In recent weeks, the Indian government has displayed unusual amounts of energy to drive long-awaited economic reforms. The last session of Parliament, interrupted when several MPs tested positive for Covid-19, was exceptionally productive. Two amendments to the labor legislation were approved, as well as a package of measures aimed at the agricultural sector.
However you look at it, these movements are leading India in the right direction. They don’t go far enough, they are poorly planned and poorly communicated; however, they are cause for optimism.
However, cautious optimism that India’s ruling party’s political style of taking no prisoners threatens to undermine the impact of its own reforms. The government completely undermined Parliament in its effort to push through legislative changes. Little or no effort was made to get other political parties to participate. And Indian states can justifiably complain that the federal government is appropriating the issues on which they have traditionally set policy (and earned revenue).
Prime Minister Narendra Modi recklessly ignores the central difficulty of reform in India: while he cannot wait for everyone to agree before making changes, he also cannot impose them without any agreement.
It is hard to overstate how different Modi’s approach is from that which India has traditionally taken to economic reform. One of the strengths of the Indian system is that the state has valued consensus building. That is why there has never been a sustained political or popular reaction to past reforms.
It wouldn’t have been difficult to take a similar approach in this case as well. Modi himself has shown how it can be done in the past: a couple of years ago, the effort to reform India’s indirect tax regime represented a joint effort, by all parties, the state and the Union.
That moment seems to belong to the past now. In recent years, even the national goods and services tax, one of the proudest achievements of Indian federalism, has become a cause of conflict. In part, the pandemic is responsible: New Delhi’s Finance Ministry told its counterparts in the states that it simply could not deliver on the promises it had made as part of the grand tax reform deal, blaming it on an “act of God.” It is not an act of God, but an act of fraud, insisted the West Bengal Finance Minister.
The new reforms must deal with this charged atmosphere. In agriculture, the government decided to “circumvent” the states’ rights and powers over agricultural marketing and open trade outside of previously existing state-controlled wholesale yards. The states will lose the revenue they had received from taxing transactions in these “mandis,” as they were called.
Opposition-ruled states already refuse to implement the new laws. This will seriously undermine Modi’s stated ambition for a single national market for agricultural products.

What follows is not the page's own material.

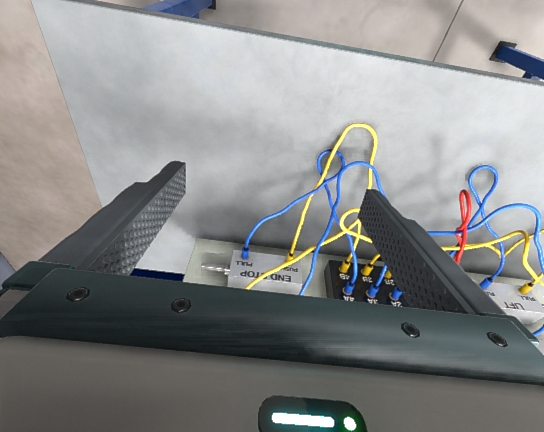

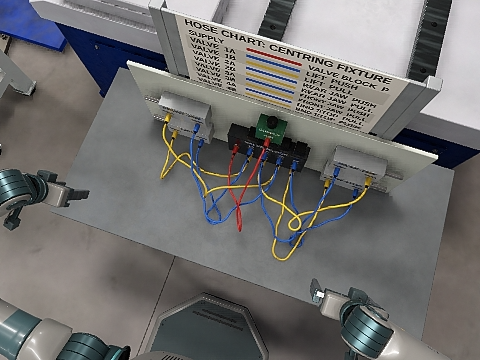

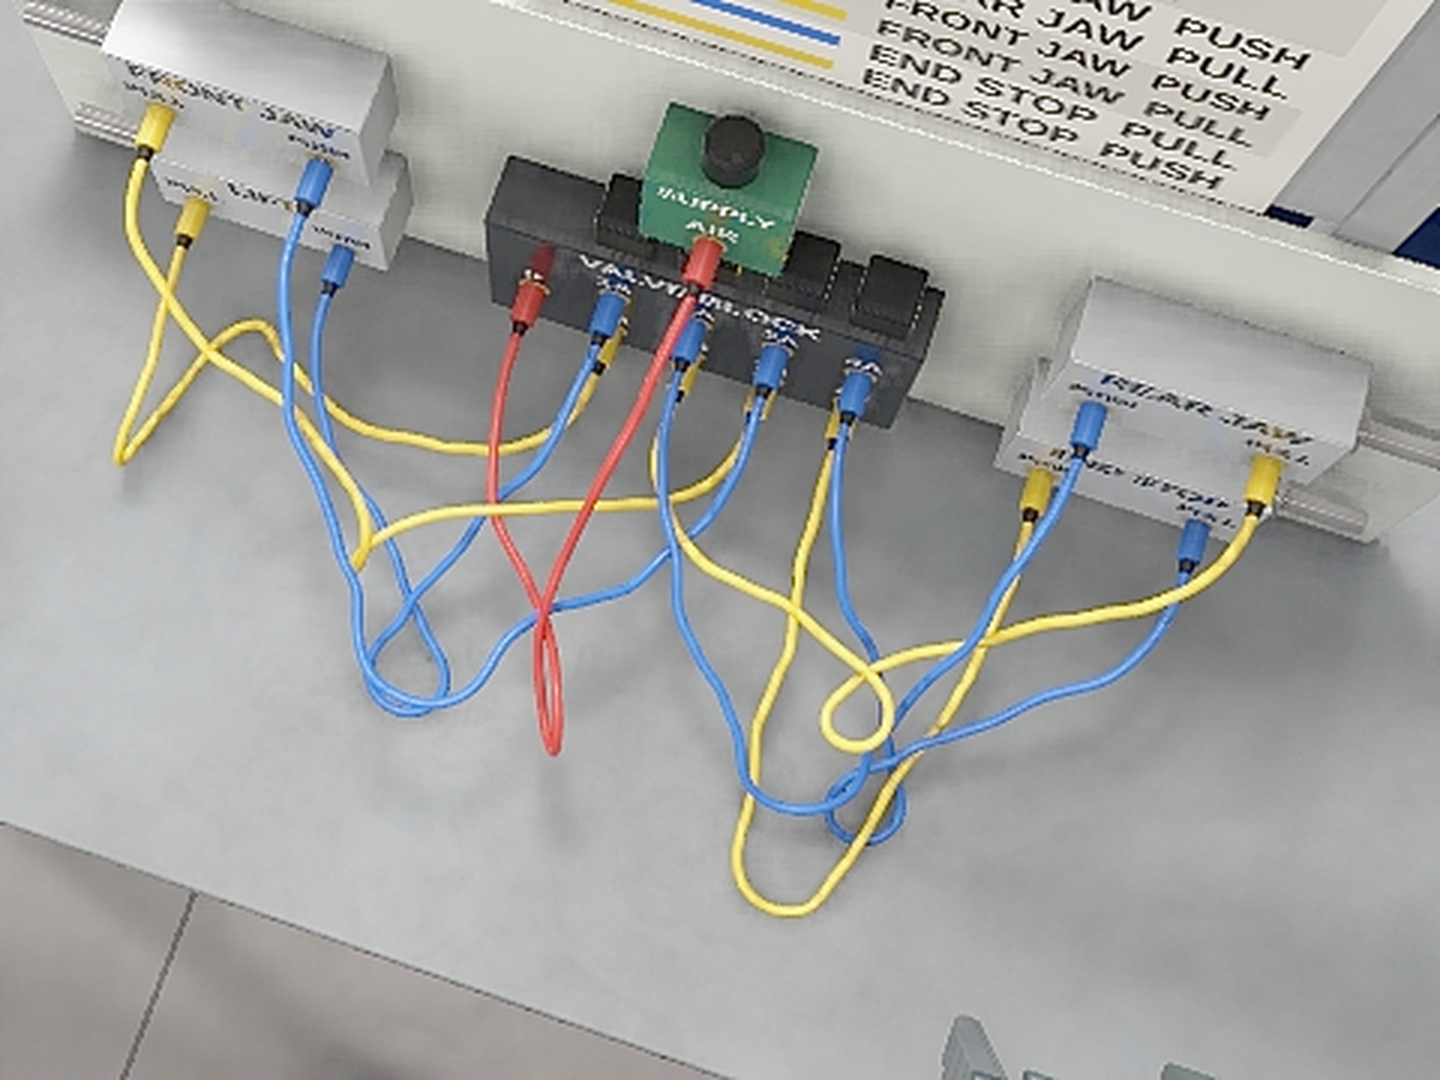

The simple fact is that in India’s complex federal system, it is up to the central government to ensure political buy-in at all levels of major reforms. Yes, that takes time, costs political capital, and requires commitment. But without the effort, the reforms simply won’t work. Modi himself, who as Chief Minister of State in Gujarat excelled in obtaining concessions from New Delhi, surely knows this better than anyone.

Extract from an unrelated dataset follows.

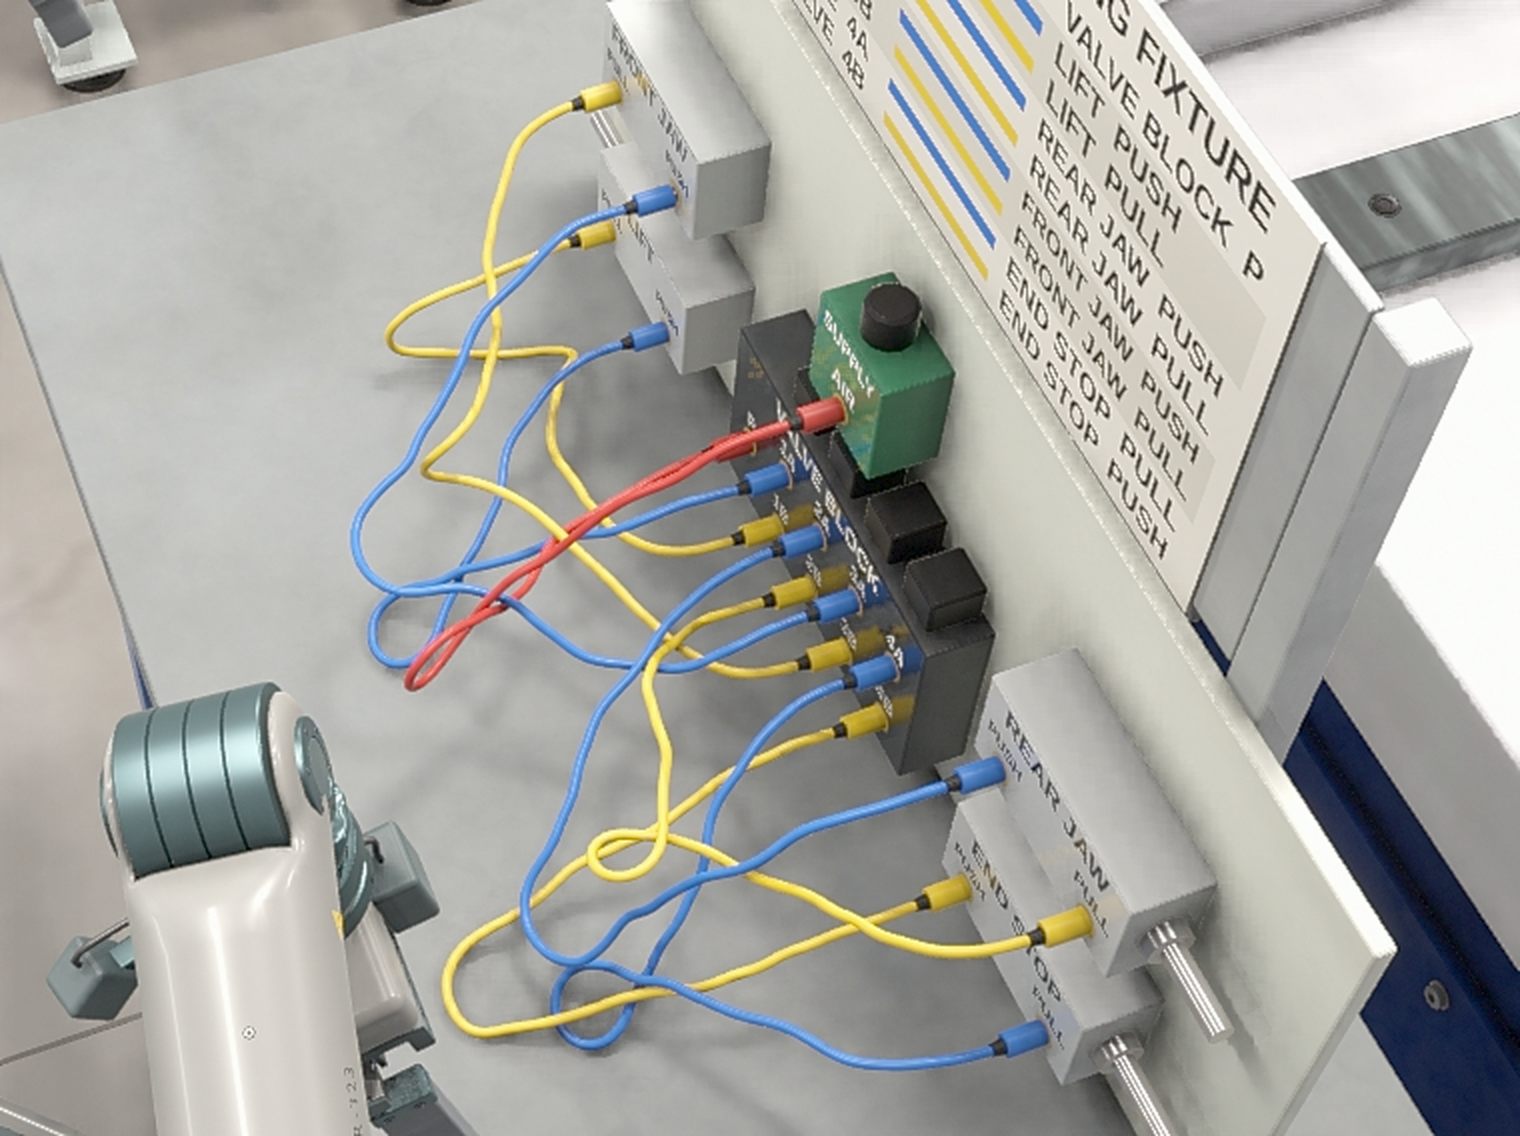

The costs of going by rail through changes without worrying about what state governments think will be paid not now, not next year, but for decades to come, as India goes rogue. A former federal finance minister issued a stern warning: “One nation, one whole will eventually destroy a nation.”
There is a similar problem with the new labor reforms. As with the agricultural reorganization, the new codes governing the hiring and firing of workers have been needed for a long time. Meanwhile, the government has allowed states to develop a patchwork of different regulations that employers find excessively confusing.
The federal government, which has the constitutional right to legislate alongside the states on labor issues, needed to get all states – and, by extension, several opposition parties – to join in on employment reform to enact a single, simple package. of labor regulations. across the country. Instead, the government chose not to send its latest amendments to parliamentary committees where the hard work of reaching a compromise is being done.
Modi’s party has easily won two general elections. There are many reasons to assume that he would win again if the vote took place tomorrow. But the Indian system is not designed so that the winner takes all. It requires cooperation between the central government and the states, between multiple centers of power.
Modi has the political capital to promote that cooperation and make those commitments. The reforms he wants to push have the enormous momentum of ideas that have long been championed. Thus, there are very few excuses for imposing them without adequate effort to build consensus, especially when the effort runs the risk of turning them into mere words on paper.